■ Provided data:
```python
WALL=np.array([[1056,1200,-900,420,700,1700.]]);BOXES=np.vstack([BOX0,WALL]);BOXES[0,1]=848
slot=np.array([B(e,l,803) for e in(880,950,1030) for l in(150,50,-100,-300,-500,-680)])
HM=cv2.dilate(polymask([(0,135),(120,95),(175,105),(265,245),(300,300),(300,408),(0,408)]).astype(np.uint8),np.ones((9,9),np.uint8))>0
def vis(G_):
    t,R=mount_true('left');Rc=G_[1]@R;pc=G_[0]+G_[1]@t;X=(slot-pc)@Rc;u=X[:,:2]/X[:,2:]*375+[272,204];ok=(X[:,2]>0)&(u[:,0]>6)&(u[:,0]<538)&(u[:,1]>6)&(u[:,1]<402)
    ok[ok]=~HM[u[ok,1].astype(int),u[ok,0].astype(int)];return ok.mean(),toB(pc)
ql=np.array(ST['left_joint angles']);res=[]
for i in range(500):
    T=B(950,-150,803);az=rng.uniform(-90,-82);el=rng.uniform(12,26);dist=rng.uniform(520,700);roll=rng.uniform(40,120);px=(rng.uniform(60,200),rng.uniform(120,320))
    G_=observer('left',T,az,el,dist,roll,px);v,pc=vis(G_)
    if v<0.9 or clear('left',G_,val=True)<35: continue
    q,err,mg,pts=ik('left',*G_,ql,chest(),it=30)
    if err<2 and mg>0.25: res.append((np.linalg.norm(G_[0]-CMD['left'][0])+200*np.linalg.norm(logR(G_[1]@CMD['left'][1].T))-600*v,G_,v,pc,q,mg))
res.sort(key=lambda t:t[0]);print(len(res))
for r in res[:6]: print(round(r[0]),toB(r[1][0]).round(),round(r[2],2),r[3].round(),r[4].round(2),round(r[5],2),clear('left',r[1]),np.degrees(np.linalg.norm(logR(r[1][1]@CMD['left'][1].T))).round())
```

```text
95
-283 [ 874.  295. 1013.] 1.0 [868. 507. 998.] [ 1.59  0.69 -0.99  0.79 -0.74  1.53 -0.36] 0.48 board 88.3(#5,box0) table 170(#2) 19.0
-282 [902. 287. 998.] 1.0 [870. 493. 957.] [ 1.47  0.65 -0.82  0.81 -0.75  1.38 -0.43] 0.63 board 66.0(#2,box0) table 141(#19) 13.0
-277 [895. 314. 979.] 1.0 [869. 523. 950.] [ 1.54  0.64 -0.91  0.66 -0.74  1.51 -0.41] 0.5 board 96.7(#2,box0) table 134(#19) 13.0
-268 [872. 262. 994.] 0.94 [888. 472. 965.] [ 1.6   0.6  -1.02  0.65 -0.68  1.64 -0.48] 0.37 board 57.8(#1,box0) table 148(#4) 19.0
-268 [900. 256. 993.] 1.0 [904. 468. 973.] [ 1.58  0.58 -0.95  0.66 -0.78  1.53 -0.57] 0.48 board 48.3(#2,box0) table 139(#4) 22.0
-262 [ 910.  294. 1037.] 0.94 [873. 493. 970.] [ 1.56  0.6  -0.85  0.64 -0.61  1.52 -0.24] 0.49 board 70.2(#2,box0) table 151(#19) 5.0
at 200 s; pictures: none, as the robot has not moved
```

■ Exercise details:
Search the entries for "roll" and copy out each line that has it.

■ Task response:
    T=B(950,-150,803);az=rng.uniform(-90,-82);el=rng.uniform(12,26);dist=rng.uniform(520,700);roll=rng.uniform(40,120);px=(rng.uniform(60,200),rng.uniform(120,320))
    G_=observer('left',T,az,el,dist,roll,px);v,pc=vis(G_)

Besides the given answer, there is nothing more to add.